DEAR ABBY: A friend told me something recently that was so disturbing I'm having trouble sleeping.
"Marie" was at a mini-mall when a man parked his car next to hers and walked into one of the stores, leaving a boy about 8 years old in the back seat with a cat. Marie saw the boy abuse and torture the animal. She said she could hear the cat howling through the closed vehicle. When the man returned to the car, my friend approached him and told him what she'd seen.
Abby, the man did not say one word. He climbed into his car and drove off. I haven't been able to get the image out of my head. That child learned his behavior somewhere, and his father condones it! If Marie hadn't been so shocked, she would have scribbled down the man's license number and reported the incident to the police or the SPCA. -- HORRIFIED IN WISCONSIN
DEAR HORRIFIED: What your friend witnessed was a child in dire need of emotional help, and a parent with his head in the sand. Emotionally healthy children do not abuse animals. For the father to have ignored what your friend told him is very sad. Of most concern to me is the fact that children who abuse animals become increasingly aggressive, and sometimes go on to abuse other children.

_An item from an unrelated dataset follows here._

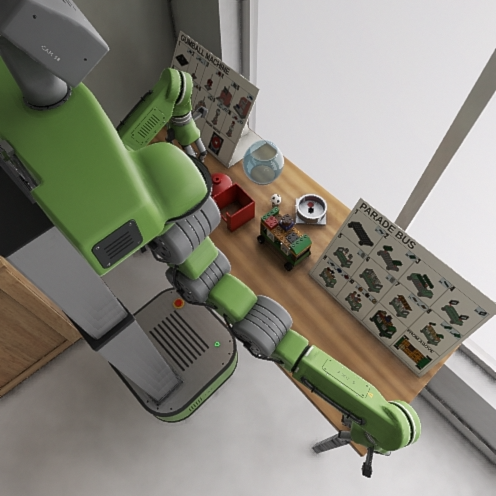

I hope the father reads my column and recognizes the fact that this son desperately needs counseling now!
DEAR ABBY: I just turned 28. I have a full-time job and am also pursuing a career as an actress, which takes up a lot of my spare time. I have good friends and I'm a people person. I'm attractive, have a good personality and consider myself to be intelligent.
I'm pretty good at putting myself out there. I talk to guys I see in the grocery store, in my office building, anywhere I can. I try to smile at everyone when I'm out and about. I ask friends to set me up, but haven't met any nice single men who are interested in dating. Almost all my close friends are married or in long-term relationships. At parties it's usually a bunch of couples and me. I feel like the token single friend.
I have a busy life, and the theater hasn't exactly been a great place to meet straight guys, but where is a good place? I have tried speed dating, online dating, bar-hopping and singles events to no avail. Why can't I find a nice guy who's ready for a real relationship? I'm starting to lose hope. -- LOOKING FOR LOVE IN CALIFORNIA
DEAR LOOKING: Please don't lose hope. But let's review the venues in which you have been searching. I'm struck by the fact that all of those you mentioned require you to make a "quick sale."
With speed dating you establish that you're both available and there's a superficial attraction, but not much else. Bars are the worst places I can think of to look for a serious relationship. No one's at their best after downing a couple of shots, and the noise level isn't conducive to meaningful conversation. The Internet has been known to bring results, but many people -- of both sexes -- are wary because so many users fudge the facts on dating sites.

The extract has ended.